富山港線はなぜ「日本初のLRT」になりえたのか 2006年に路面電車化、鉄道路線として開業100年 紆余曲折の歴史
■約77年ぶりに運営が「里帰り」 このとき富山ライトレールは富山地方鉄道と合併し、富山港線は約77年ぶりに富山地方鉄道の路線に戻った。車両形式もTLRが取れて0600形となった。日本のLRTの代名詞的存在だった富山ライトレールという名前を、あっさり手放したことに驚かされた。 よって表面上はLRTらしさが薄れたような感じもするが、実際は環状線も低床車両、バリアフリー、トータルデザイン、インファンド工法が導入されており、市内電車では低床車両T100形への置き換えが進むなど、LRTの考え方は着実に浸透している。

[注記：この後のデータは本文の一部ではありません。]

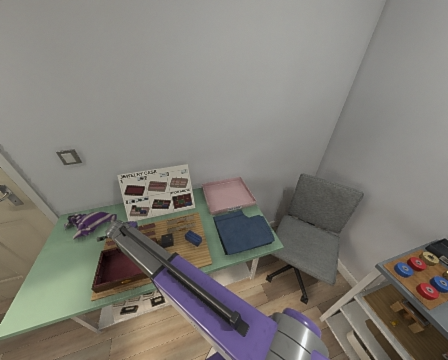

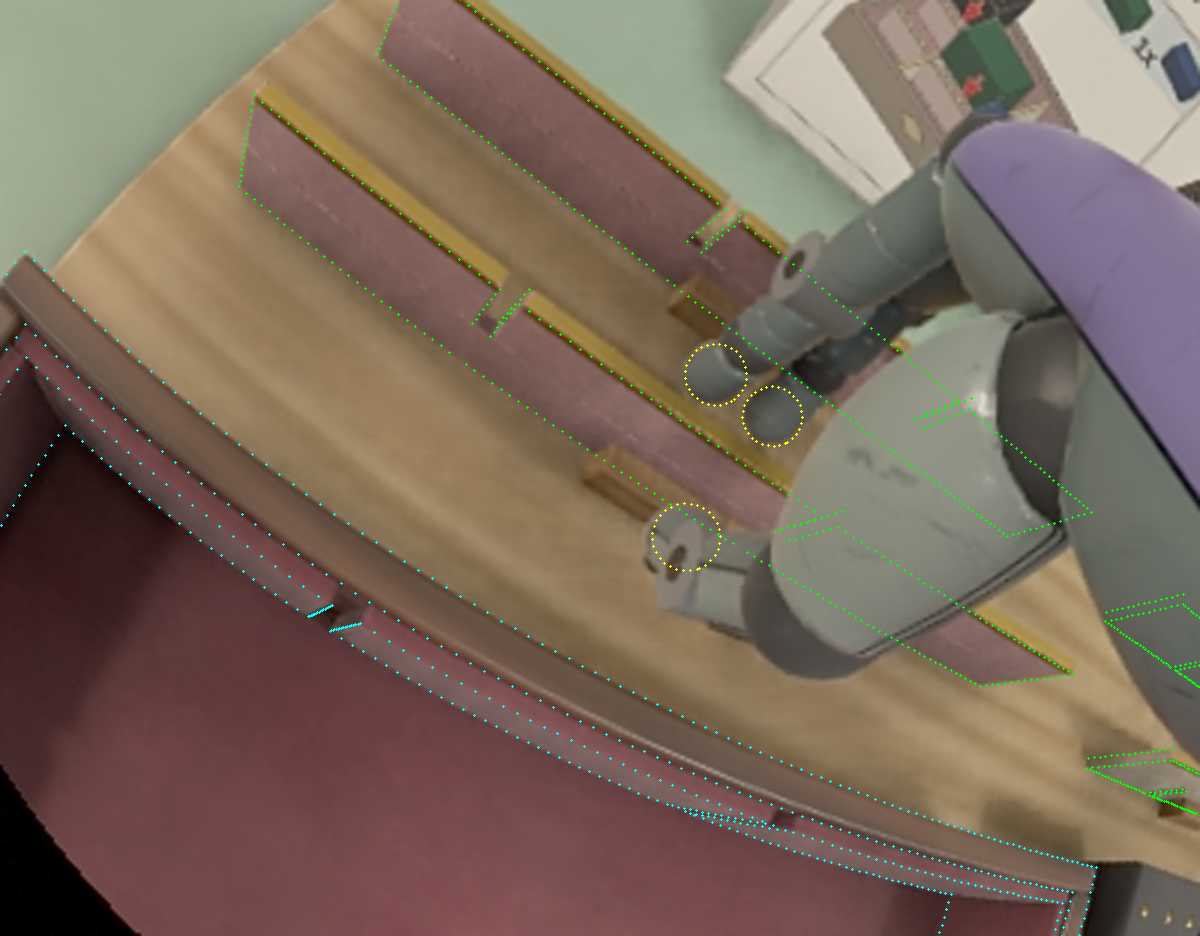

では南北接続後、富山港線の利用者に動きはあったのだろうか。富山地方鉄道鉄軌道部営業課に尋ねたところ、「富山市が公表している『路面電車南北接続による効果について』に参考となる数字があります」と回答を得たので、早速目を通してみた。 そこでは新型コロナウイルス感染症流行直前の2019年と、3年後の2022年を比較しており、市内電車の利用者がコロナ禍もあって減少しているのに対し、富山港線は平日、休日ともに増えており、南北接続が効果を発揮していることがわかる。
■南北接続の効果 富山港線の電車がすべて市内電車に直通するのに対して、市内電車は富山駅止まりが多いことも関係していそうだが、環状線が走る市の中心部まで乗り換えなしで行けるようになったことが大きそうだ。 南北を跨いだ利用者を駅・電停別に調べたデータもあり、富山港線では平日では乗車・降車ともにまんべんなく増えているのに対して、休日は特に終点の岩瀬浜駅や1つ手前の競輪場前駅の伸びが大きい。 東岩瀬―岩瀬浜駅周辺は、江戸時代から明治時代にかけて北前船の寄港地として栄えた頃の街並みが残っており、観光スポットとなっている。公共交通では富山港線と並行する富岩運河を航行する富岩水上ラインでもアクセスできるが、後者では富山駅側の環水公園と岩瀬カナル会館の間の乗船券に富山港線の片道乗車券がついており、1枚のチケットで2種類の乗り物が楽しめる。